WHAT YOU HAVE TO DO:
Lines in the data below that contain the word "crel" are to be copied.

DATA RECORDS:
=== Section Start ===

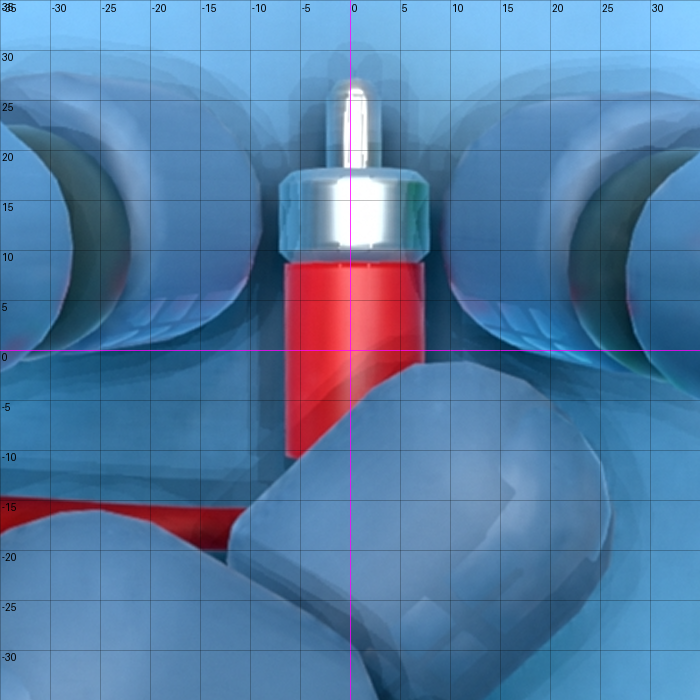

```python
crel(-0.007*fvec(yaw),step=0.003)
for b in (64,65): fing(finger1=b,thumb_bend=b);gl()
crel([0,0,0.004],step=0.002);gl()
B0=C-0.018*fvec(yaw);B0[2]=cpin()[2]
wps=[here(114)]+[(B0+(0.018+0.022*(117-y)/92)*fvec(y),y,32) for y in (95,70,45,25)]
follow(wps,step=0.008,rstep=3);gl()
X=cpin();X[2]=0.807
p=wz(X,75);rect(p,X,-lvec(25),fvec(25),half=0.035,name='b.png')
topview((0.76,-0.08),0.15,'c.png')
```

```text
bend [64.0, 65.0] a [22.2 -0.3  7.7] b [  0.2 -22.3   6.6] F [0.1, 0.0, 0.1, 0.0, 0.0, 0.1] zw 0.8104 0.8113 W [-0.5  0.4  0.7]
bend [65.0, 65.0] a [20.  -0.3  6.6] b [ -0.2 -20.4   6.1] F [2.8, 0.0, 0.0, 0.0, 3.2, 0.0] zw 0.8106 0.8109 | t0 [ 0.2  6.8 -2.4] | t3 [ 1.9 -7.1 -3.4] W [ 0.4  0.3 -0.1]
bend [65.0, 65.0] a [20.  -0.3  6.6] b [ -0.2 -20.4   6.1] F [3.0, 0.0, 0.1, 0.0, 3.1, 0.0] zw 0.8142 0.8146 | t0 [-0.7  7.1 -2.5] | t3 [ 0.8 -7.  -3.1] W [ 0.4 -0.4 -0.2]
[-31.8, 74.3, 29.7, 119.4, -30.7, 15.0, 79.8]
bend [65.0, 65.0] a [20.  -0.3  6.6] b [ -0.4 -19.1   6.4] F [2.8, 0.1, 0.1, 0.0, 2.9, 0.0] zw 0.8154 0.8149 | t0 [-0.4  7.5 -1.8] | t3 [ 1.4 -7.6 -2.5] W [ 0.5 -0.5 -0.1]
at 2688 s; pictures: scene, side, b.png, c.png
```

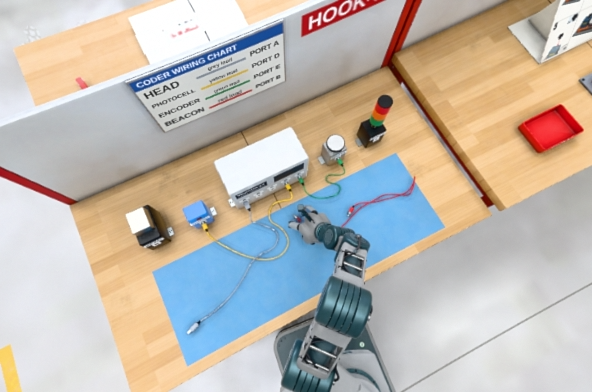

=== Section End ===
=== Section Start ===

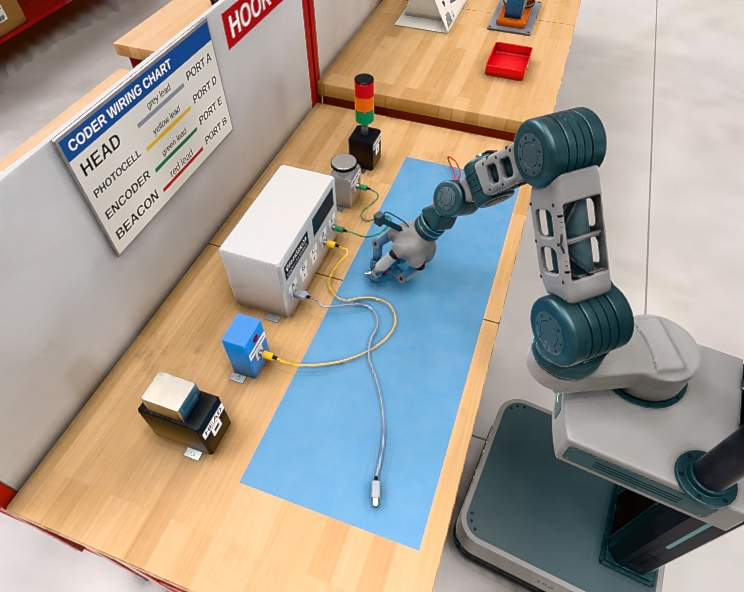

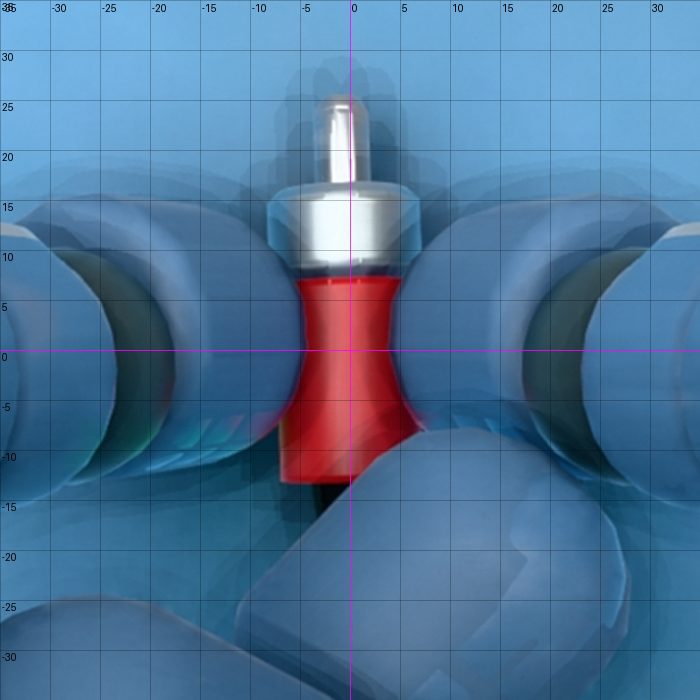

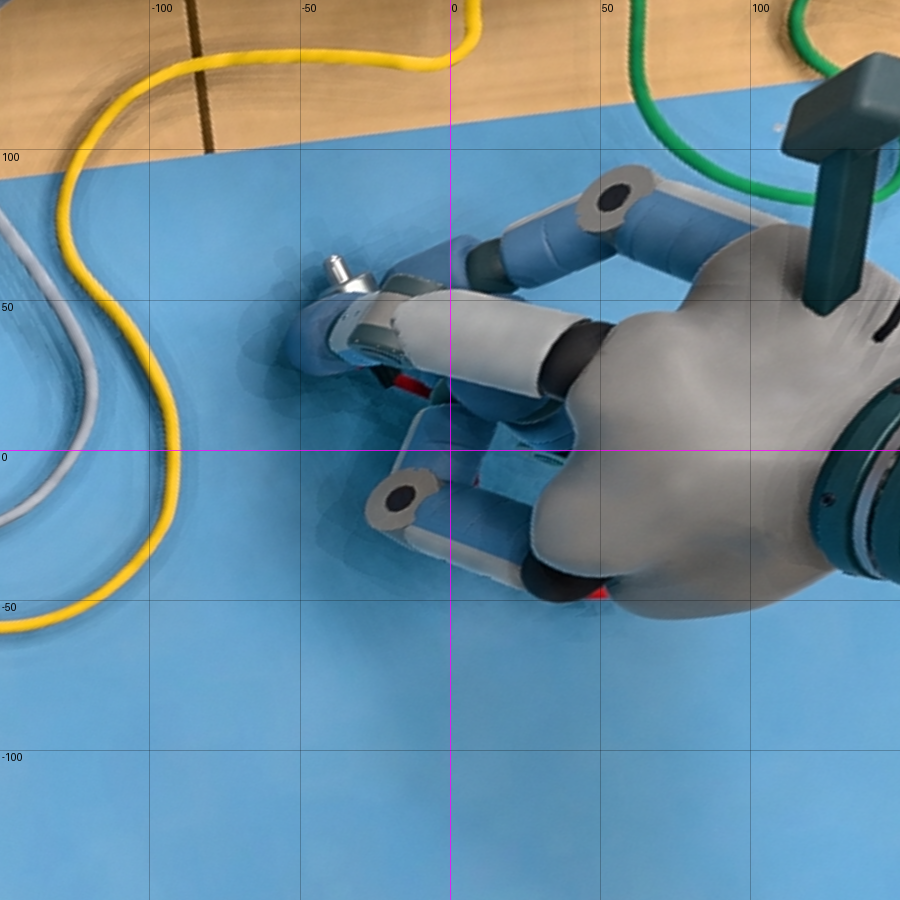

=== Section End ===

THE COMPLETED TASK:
crel(-0.007*fvec(yaw),step=0.003)
crel([0,0,0.004],step=0.002);gl()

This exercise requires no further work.